Versioned distributed arrays for resilience in scientific applications: Global view resilience
- Univ. of Chicago. Chicago, IL (United States); Argonne National Lab. (ANL), Argonne, IL (United States)
- Argonne National Lab. (ANL), Argonne, IL (United States)
- Univ. of Chicago. Chicago, IL (United States)
- Intel Corp. Santa Clara, CA (United States)
- Lawrence Berkeley National Lab. (LBNL), Berkeley, CA (United States)
- Lawrence Livermore National Lab. (LLNL), Livermore, CA (United States)
- Sandia National Lab. (SNL-NM), Albuquerque, NM (United States)
- Univ. of Chicago. Chicago, IL (United States); Argonne National Lab. (ANL), Argonne, IL (United States); Lawrence Livermore National Lab. (LLNL), Livermore, CA (United States); Intel Corp. Santa Clara, CA (United States); Lawrence Berkeley National Lab. (LBNL), Berkeley, CA (United States); Sandia National Lab. (SNL-NM), Albuquerque, NM (United States)

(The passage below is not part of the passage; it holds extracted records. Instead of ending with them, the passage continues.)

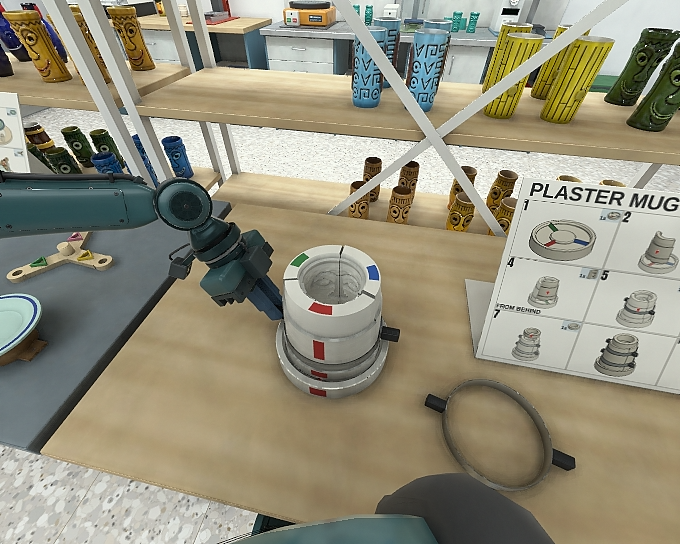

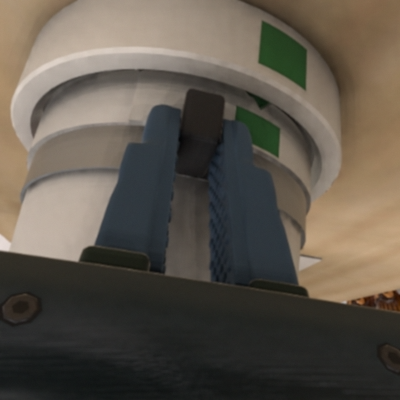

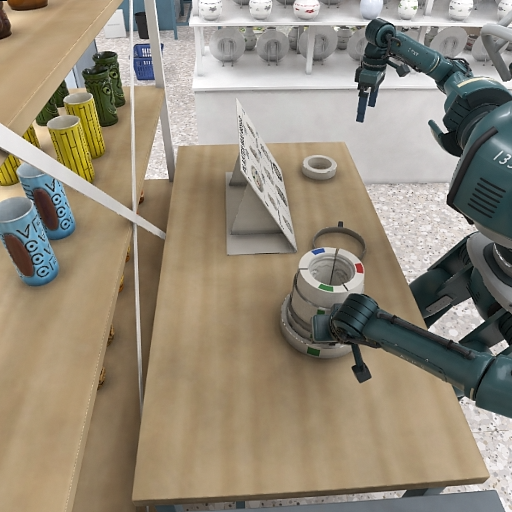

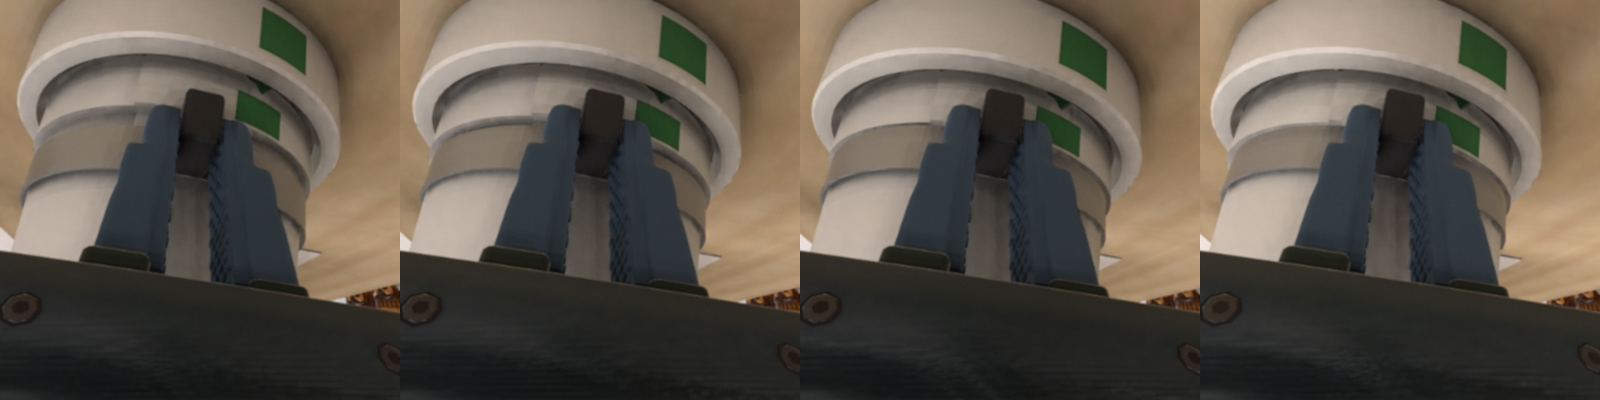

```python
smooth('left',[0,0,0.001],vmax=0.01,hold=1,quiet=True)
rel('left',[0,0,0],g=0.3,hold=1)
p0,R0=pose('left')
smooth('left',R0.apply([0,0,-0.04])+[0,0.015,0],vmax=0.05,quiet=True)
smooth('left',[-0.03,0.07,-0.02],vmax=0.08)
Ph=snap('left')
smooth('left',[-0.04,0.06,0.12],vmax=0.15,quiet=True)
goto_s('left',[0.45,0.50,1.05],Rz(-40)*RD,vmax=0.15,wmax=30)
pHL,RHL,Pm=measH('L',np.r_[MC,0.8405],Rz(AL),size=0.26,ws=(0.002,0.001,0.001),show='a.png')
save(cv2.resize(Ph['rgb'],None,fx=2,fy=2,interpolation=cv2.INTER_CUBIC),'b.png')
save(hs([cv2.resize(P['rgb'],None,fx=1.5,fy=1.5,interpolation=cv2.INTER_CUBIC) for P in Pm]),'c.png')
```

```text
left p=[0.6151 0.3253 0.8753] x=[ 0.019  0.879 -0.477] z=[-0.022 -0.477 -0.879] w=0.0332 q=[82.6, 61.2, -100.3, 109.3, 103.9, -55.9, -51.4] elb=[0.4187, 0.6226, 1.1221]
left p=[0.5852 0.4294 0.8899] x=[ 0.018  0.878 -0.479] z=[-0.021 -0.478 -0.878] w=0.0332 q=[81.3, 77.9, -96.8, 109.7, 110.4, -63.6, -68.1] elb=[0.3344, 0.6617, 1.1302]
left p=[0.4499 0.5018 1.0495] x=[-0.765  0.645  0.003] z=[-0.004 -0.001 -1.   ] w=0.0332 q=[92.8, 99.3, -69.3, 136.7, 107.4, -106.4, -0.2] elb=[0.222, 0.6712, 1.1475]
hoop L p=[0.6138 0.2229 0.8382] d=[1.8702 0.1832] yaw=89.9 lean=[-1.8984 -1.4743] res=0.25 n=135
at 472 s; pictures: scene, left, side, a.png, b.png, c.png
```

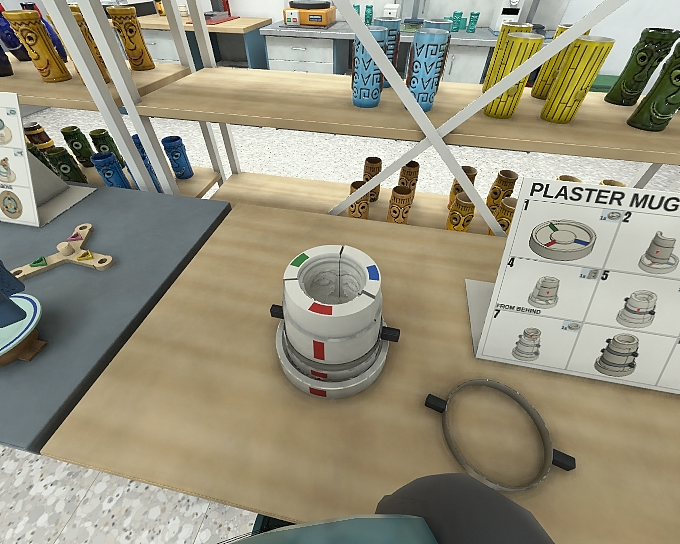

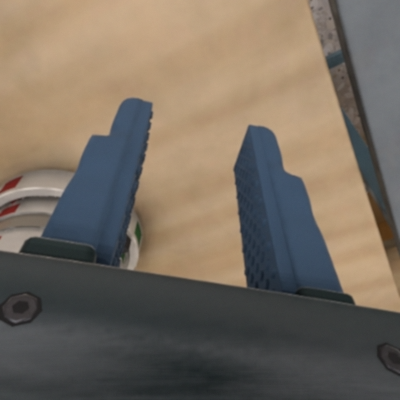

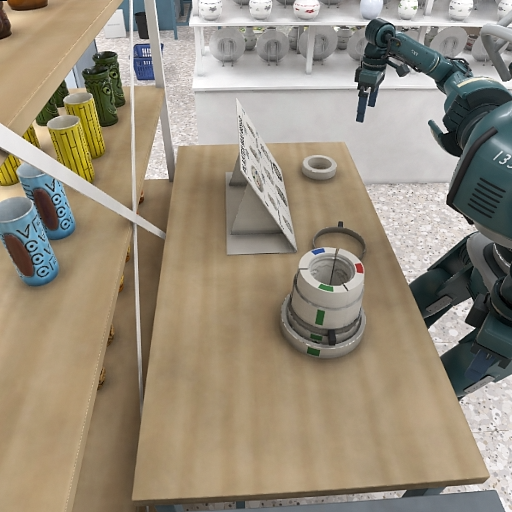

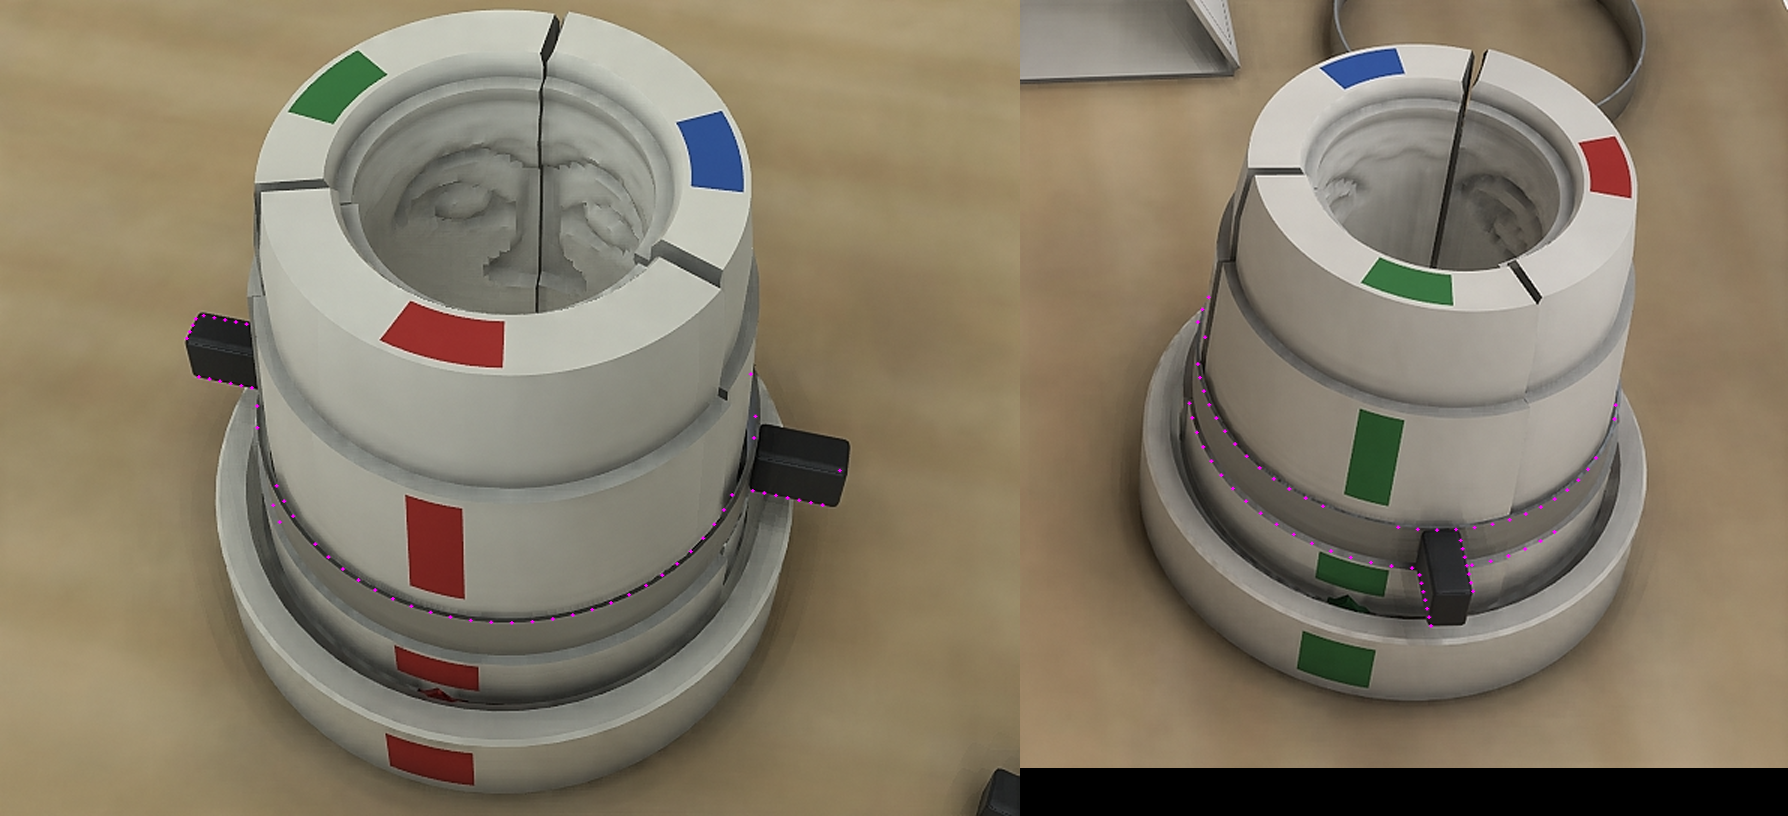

Exascale studies project reliability challenges for future high-performance computing (HPC) systems. We propose the Global View Resilience (GVR) system, a library that enables applications to add resilience in a portable, application-controlled fashion using versioned distributed arrays. We describe GVR’s interfaces to distributed arrays, versioning, and cross-layer error recovery. Using several large applications (OpenMC, the preconditioned conjugate gradient solver PCG, ddcMD, and Chombo), we evaluate the programmer effort to add resilience. The required changes are small (<2% LOC), localized, and machine-independent, requiring no software architecture changes. We also measure the overhead of adding GVR versioning and show that generally overheads <2% are achieved. We conclude that GVR’s interfaces and implementation are flexible and portable and create a gentle-slope path to tolerate growing error rates in future systems.
- Research Organization:
- Argonne National Laboratory (ANL), Argonne, IL (United States); Lawrence Livermore National Laboratory (LLNL), Livermore, CA (United States); Lawrence Berkeley National Laboratory (LBNL), Berkeley, CA (United States); Sandia National Lab. (SNL-NM), Albuquerque, NM (United States)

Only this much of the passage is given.